Product/Service

The general principle of this project is to explore the possibility of replacing pre-quantum digital signatures, which are vulnerable to attacks by quantum computers, with post-quantum digital signatures. These signatures are designed to be resistant to quantum attacks and could provide a more secure foundation for Stellar in the future.

Problem

Implementing post-quantum cryptography in blockchains has several downstream consequences. Signature sizes associated with the standardized post-quantum digital signature algorithms are much larger than the signatures used in blockchains today. Even with the smallest NIST post-quantum digital signatures, public-keys and digital signatures would consume at least 21x and 24x larger than the signatures used in Bitcoin and Ethereum, respectively.

Since every blockchain transaction needs to be signed with a digital signature, each transaction will occupy more space within a block. This means that there will be fewer transactions per block, which results in slower transaction speeds for users and higher gas fees to include their transactions into the highly competitive block. By implementing post-quantum cryptography in blockchains, we are effectively unscaling our blockchains.

Solution

Our service is designed to aggregate the post-quantum digital signatures associated with multiple transactions in a block. This will allows the Stellar blockchain to reduce the overhead cost of storing one post-quantum digital signature per transaction, thereby significantly reducing the size of each block. This technique preserves the structure of all existing transaction data and simply replaces the digital signatures associated with each transaction with a single aggregate signature. The output of this project will be a publicly accessible paper summarizing the research outcomes.

Our team will demonstrate a clear understanding of post-quantum lattice-based digital signature aggregation and explain it effectively in a paper. We will also show our ability to implement, test and generate valid aggregate digital signatures using the constructed algorithms, compare the performance of the constructed algorithms with prior work, and document our methodology and results.

We will perform the following steps:

1. Show a clear understanding of the construction for post-quantum lattice-based digital signature algorithms and the ability to explain it effectively in a paper (link).
2. Show our ability to implement, test and successfully generate valid aggregate digital signatures using the construction for post-quantum lattice-based digital signature algorithms.
3. Show our ability to compare the performance of the constructed post-quantum lattice-based digital signature algorithms with existing pre-quantum digital signature algorithms in terms of signature size, speed, and security.
4. Document our methodology and obtained results.

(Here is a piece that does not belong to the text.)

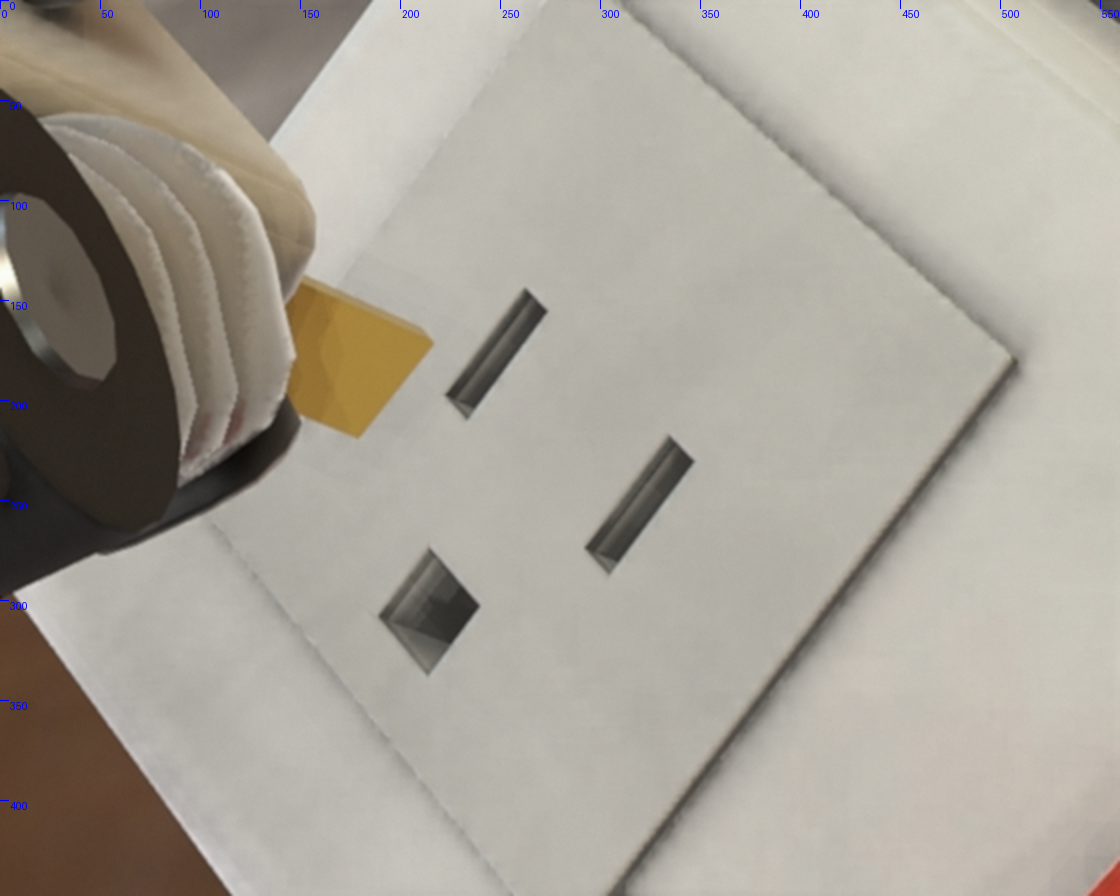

To check the completed items of the first deliverable, the reviewer may review the research paper submitted by the team, focusing on the methodology used to demonstrate the construction of post-quantum lattice-based digital signature algorithms, the results obtained from the implementation and testing of the algorithms, and the comparison with previous work. Additionally, they may look for clear and concise documentation of the methodology and results obtained in the research paper to ensure that the first deliverable has been completed successfully.